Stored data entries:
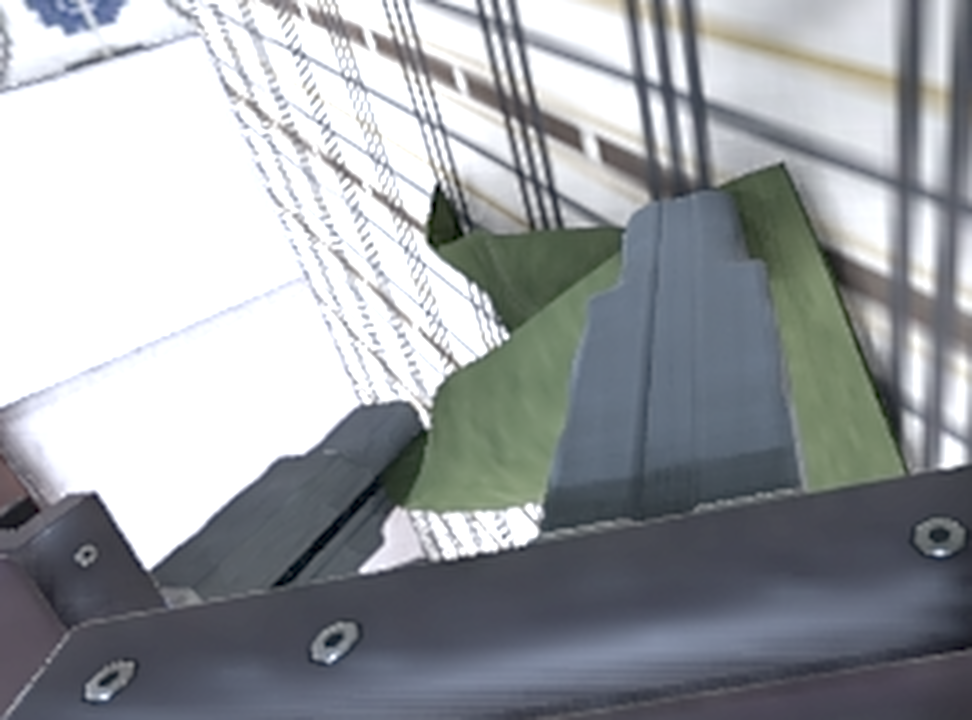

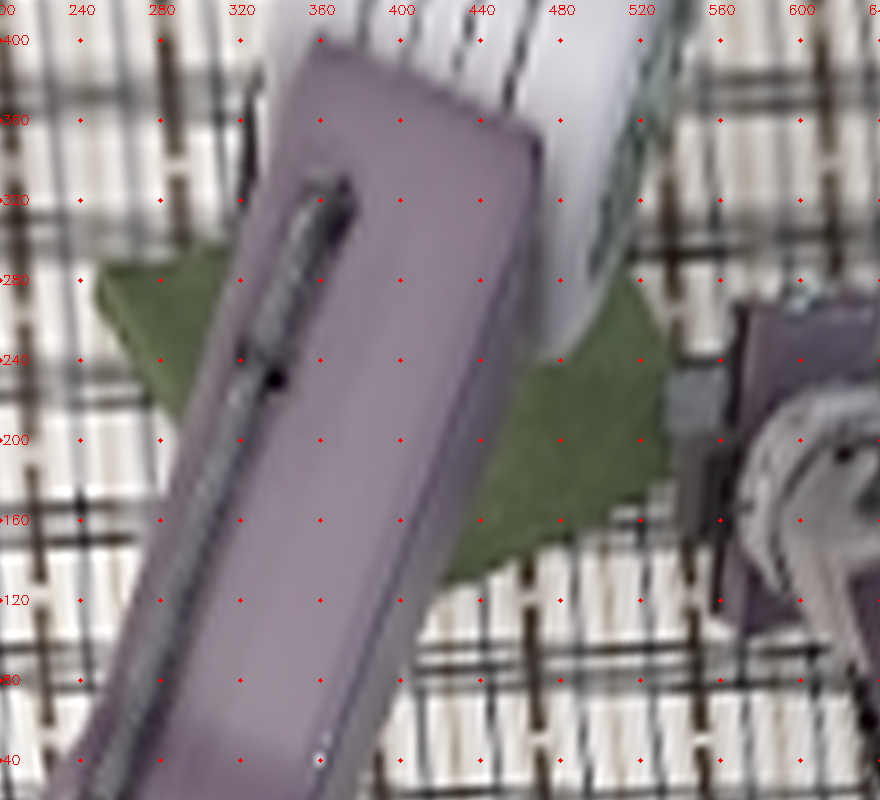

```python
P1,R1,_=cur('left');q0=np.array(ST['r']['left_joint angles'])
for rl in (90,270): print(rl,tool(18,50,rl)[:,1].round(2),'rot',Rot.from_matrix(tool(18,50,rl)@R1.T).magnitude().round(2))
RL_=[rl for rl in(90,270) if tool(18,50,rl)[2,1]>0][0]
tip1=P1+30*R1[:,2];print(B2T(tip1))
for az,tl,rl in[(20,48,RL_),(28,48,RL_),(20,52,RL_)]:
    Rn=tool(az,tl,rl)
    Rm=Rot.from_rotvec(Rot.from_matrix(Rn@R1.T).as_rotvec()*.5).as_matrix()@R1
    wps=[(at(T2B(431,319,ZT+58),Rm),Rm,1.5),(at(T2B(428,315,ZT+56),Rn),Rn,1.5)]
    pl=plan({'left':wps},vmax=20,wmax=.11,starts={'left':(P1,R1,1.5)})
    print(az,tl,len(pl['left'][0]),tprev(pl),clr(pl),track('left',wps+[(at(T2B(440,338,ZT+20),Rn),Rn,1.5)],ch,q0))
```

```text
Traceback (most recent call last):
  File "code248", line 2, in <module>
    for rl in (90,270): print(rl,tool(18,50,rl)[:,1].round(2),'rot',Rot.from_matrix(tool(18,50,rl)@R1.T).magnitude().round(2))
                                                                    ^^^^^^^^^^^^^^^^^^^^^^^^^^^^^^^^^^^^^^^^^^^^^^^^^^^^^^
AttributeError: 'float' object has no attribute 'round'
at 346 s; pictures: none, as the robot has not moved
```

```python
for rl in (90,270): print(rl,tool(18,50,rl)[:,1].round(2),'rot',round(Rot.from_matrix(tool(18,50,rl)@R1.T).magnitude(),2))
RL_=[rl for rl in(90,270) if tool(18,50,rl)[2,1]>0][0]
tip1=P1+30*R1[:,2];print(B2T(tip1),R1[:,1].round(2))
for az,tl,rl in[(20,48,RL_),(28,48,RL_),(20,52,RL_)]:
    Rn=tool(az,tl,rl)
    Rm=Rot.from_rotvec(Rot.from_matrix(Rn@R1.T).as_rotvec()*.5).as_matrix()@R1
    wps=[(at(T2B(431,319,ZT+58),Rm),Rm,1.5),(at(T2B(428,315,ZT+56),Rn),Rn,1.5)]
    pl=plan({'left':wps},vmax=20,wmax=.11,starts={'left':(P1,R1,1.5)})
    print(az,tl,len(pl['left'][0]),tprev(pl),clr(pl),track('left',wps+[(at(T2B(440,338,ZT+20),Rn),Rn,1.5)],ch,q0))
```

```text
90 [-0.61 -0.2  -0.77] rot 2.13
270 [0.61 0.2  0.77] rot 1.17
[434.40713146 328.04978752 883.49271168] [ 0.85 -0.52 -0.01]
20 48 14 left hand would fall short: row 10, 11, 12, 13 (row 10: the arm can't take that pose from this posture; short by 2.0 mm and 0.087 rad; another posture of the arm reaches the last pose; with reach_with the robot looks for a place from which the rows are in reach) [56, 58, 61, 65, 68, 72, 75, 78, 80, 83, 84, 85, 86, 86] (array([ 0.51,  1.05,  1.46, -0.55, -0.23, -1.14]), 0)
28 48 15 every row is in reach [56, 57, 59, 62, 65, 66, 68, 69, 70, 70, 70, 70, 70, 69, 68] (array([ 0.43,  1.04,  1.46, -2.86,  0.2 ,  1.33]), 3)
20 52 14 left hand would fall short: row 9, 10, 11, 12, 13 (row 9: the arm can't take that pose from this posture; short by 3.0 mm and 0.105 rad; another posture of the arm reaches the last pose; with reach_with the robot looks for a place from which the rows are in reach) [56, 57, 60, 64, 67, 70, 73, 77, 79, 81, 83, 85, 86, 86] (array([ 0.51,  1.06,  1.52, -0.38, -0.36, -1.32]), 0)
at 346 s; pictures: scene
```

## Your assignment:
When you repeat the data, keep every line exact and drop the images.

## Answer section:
```python
P1,R1,_=cur('left');q0=np.array(ST['r']['left_joint angles'])
for rl in (90,270): print(rl,tool(18,50,rl)[:,1].round(2),'rot',Rot.from_matrix(tool(18,50,rl)@R1.T).magnitude().round(2))
RL_=[rl for rl in(90,270) if tool(18,50,rl)[2,1]>0][0]
tip1=P1+30*R1[:,2];print(B2T(tip1))
for az,tl,rl in[(20,48,RL_),(28,48,RL_),(20,52,RL_)]:
    Rn=tool(az,tl,rl)
    Rm=Rot.from_rotvec(Rot.from_matrix(Rn@R1.T).as_rotvec()*.5).as_matrix()@R1
    wps=[(at(T2B(431,319,ZT+58),Rm),Rm,1.5),(at(T2B(428,315,ZT+56),Rn),Rn,1.5)]
    pl=plan({'left':wps},vmax=20,wmax=.11,starts={'left':(P1,R1,1.5)})
    print(az,tl,len(pl['left'][0]),tprev(pl),clr(pl),track('left',wps+[(at(T2B(440,338,ZT+20),Rn),Rn,1.5)],ch,q0))
```

```text
Traceback (most recent call last):
  File "code248", line 2, in <module>
    for rl in (90,270): print(rl,tool(18,50,rl)[:,1].round(2),'rot',Rot.from_matrix(tool(18,50,rl)@R1.T).magnitude().round(2))
                                                                    ^^^^^^^^^^^^^^^^^^^^^^^^^^^^^^^^^^^^^^^^^^^^^^^^^^^^^^
AttributeError: 'float' object has no attribute 'round'
at 346 s; pictures: none, as the robot has not moved
```

```python
for rl in (90,270): print(rl,tool(18,50,rl)[:,1].round(2),'rot',round(Rot.from_matrix(tool(18,50,rl)@R1.T).magnitude(),2))
RL_=[rl for rl in(90,270) if tool(18,50,rl)[2,1]>0][0]
tip1=P1+30*R1[:,2];print(B2T(tip1),R1[:,1].round(2))
for az,tl,rl in[(20,48,RL_),(28,48,RL_),(20,52,RL_)]:
    Rn=tool(az,tl,rl)
    Rm=Rot.from_rotvec(Rot.from_matrix(Rn@R1.T).as_rotvec()*.5).as_matrix()@R1
    wps=[(at(T2B(431,319,ZT+58),Rm),Rm,1.5),(at(T2B(428,315,ZT+56),Rn),Rn,1.5)]
    pl=plan({'left':wps},vmax=20,wmax=.11,starts={'left':(P1,R1,1.5)})
    print(az,tl,len(pl['left'][0]),tprev(pl),clr(pl),track('left',wps+[(at(T2B(440,338,ZT+20),Rn),Rn,1.5)],ch,q0))
```

```text
90 [-0.61 -0.2  -0.77] rot 2.13
270 [0.61 0.2  0.77] rot 1.17
[434.40713146 328.04978752 883.49271168] [ 0.85 -0.52 -0.01]
20 48 14 left hand would fall short: row 10, 11, 12, 13 (row 10: the arm can't take that pose from this posture; short by 2.0 mm and 0.087 rad; another posture of the arm reaches the last pose; with reach_with the robot looks for a place from which the rows are in reach) [56, 58, 61, 65, 68, 72, 75, 78, 80, 83, 84, 85, 86, 86] (array([ 0.51,  1.05,  1.46, -0.55, -0.23, -1.14]), 0)
28 48 15 every row is in reach [56, 57, 59, 62, 65, 66, 68, 69, 70, 70, 70, 70, 70, 69, 68] (array([ 0.43,  1.04,  1.46, -2.86,  0.2 ,  1.33]), 3)
20 52 14 left hand would fall short: row 9, 10, 11, 12, 13 (row 9: the arm can't take that pose from this posture; short by 3.0 mm and 0.105 rad; another posture of the arm reaches the last pose; with reach_with the robot looks for a place from which the rows are in reach) [56, 57, 60, 64, 67, 70, 73, 77, 79, 81, 83, 85, 86, 86] (array([ 0.51,  1.06,  1.52, -0.38, -0.36, -1.32]), 0)
at 346 s; pictures: scene
```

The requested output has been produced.